Now that I was able to avoid my usual explosion off the starting line, it made for a much more enjoyable run. I was able to leisurely run along, mile after mile, letting my training pay off. I didn’t panic when the course split for the marathon and half marathon, and when I saw my family and friends around mile 9 I was able to have conversations with them while I was running.
The thing I found most difficult about this race wasn’t the rain or wind, it was that I was too familiar with the area. I’ve spent enough time in the Fox Cities to know the majority of the area well, and this isn’t a crazy huge race…so there were not spectators every foot cheering you on. There was a lot of time for me and my thoughts… and I wasn’t distracted by looking at my surroundings, because I had seen it all before.
I would like to say I had some very deep thoughts during this 26.2-mile trek, but that wasn’t really the case. I was mainly planning out when I was going to take my next GU, trying to remember which miles my friends and family were going to be cheering me on, thinking about how awesome Guardians of the Galaxy was and how excited I would get when a song from the soundtrack would come on, and trying to figure out how I was going to get less terrible at playing Destiny. So yeah, nothing ground-breaking there.

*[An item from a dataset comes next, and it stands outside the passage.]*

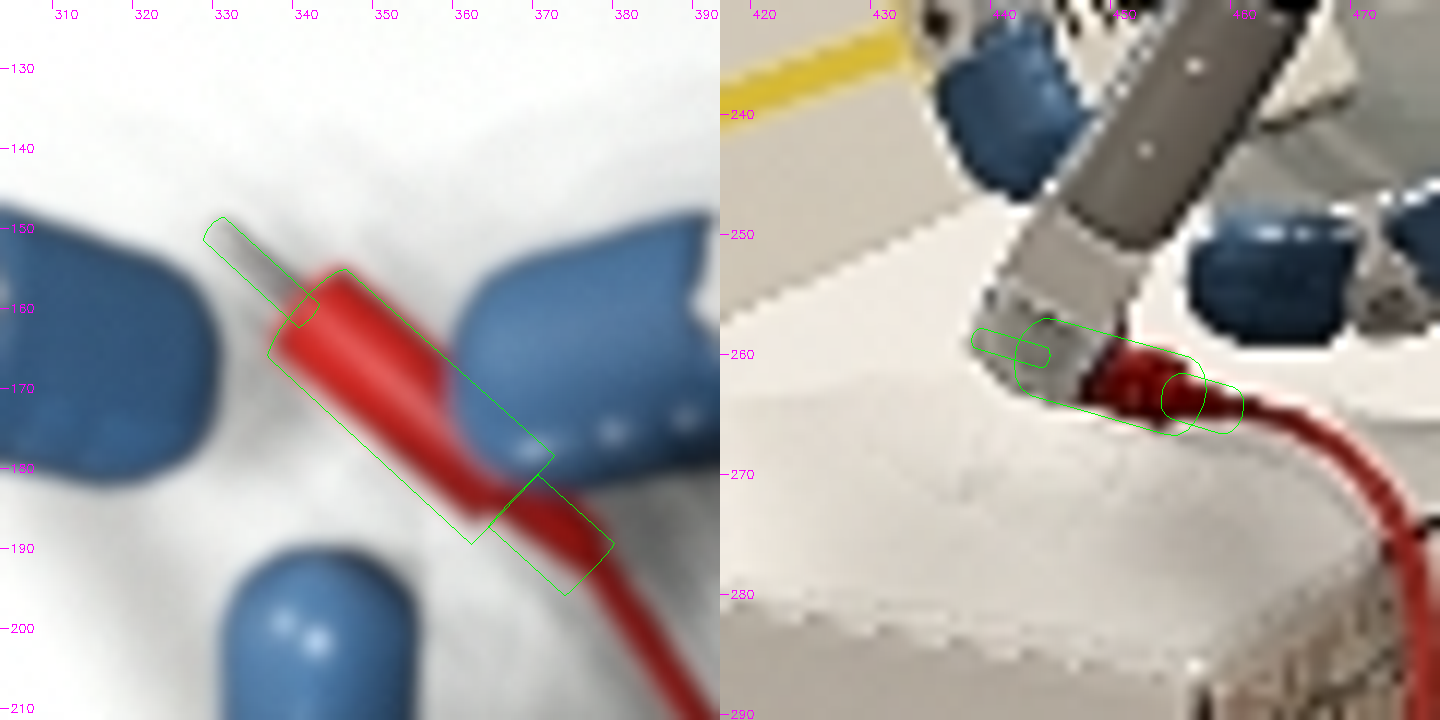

Having my wonderful friends and family stationed at various spots throughout the race was my saving grace. If I didn’t have them cheering me on…I probably would’ve walked the last seven miles of this race. Mental toughness is a huge portion of long-distance running. This is something I like to think I have, but I really don’t know if I would’ve been able to talk myself into running all of this race without my friends cheering me on.
When the finish line was within my sight, something magical happened. I was actually able to find the energy to sprint until I crossed the finish line. I just wanted it to be over, and be in warm, fuzzy sweatpants with a pizza!

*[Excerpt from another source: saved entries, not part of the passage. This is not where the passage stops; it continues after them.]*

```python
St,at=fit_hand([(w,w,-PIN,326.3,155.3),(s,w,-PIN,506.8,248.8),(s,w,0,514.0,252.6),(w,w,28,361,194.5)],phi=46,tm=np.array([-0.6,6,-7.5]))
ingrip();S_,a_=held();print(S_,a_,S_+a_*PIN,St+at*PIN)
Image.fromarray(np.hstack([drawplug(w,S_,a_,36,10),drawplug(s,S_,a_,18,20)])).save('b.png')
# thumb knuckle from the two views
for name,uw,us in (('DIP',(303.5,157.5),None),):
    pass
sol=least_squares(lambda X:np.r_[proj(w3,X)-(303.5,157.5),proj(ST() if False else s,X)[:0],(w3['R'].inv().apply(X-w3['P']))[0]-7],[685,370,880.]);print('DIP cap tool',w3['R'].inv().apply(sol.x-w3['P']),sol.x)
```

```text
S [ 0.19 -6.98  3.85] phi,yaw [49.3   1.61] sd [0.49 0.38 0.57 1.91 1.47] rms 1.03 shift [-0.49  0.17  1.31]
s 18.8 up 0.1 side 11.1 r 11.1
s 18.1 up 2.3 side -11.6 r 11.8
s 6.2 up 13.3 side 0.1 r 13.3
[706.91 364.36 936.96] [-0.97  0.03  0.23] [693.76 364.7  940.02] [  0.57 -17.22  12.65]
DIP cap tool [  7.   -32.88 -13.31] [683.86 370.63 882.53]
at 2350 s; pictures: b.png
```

It felt wonderful to have completed such a feat, and I was so happy it was over. Everyone asked me at the finish if I would do it again. My first response was “Heck no!” However, now that I’ve had a few days to think about it, and bask in my glory…this will not be last my marathon.
So, was 4 hours and 28 minutes of running really worth it? Absolutely! Running a full marathon is just about every runner’s dream. And now I can say I did it… I ran a marathon! That nonathletic, clumsy kiddo who couldn’t even run a mile, has actually run a marathon. Dreams do come true!
Marathon Photo Gallery
Recap of What I Wore and Equipment:
Tank top: Target (similar)
Shorts: Nike from Dick’s Sporting Goods (but they are very, very old.)
Sports Bra: Under Armour (I liked this particular one because it didn’t chafe!)
Running socks: Target (These are my most favorite running socks of all time, love them!)
Shoes: Asics Gel-Nimbus 16
Headband: Under Armour (I like this one because it doesn’t slip as much as every other headband.)
Back Fanny Pack for my GU: TJ Maxx (in store)
Wireless Headphones: Motorolla S10-HD Bluetooth Headphones (I like these, loved the S9 but hated the S11)
Armband: Belkin from Target (mine is about a 3-year-old version, but still works well, and I even throw it in the washer once a week.)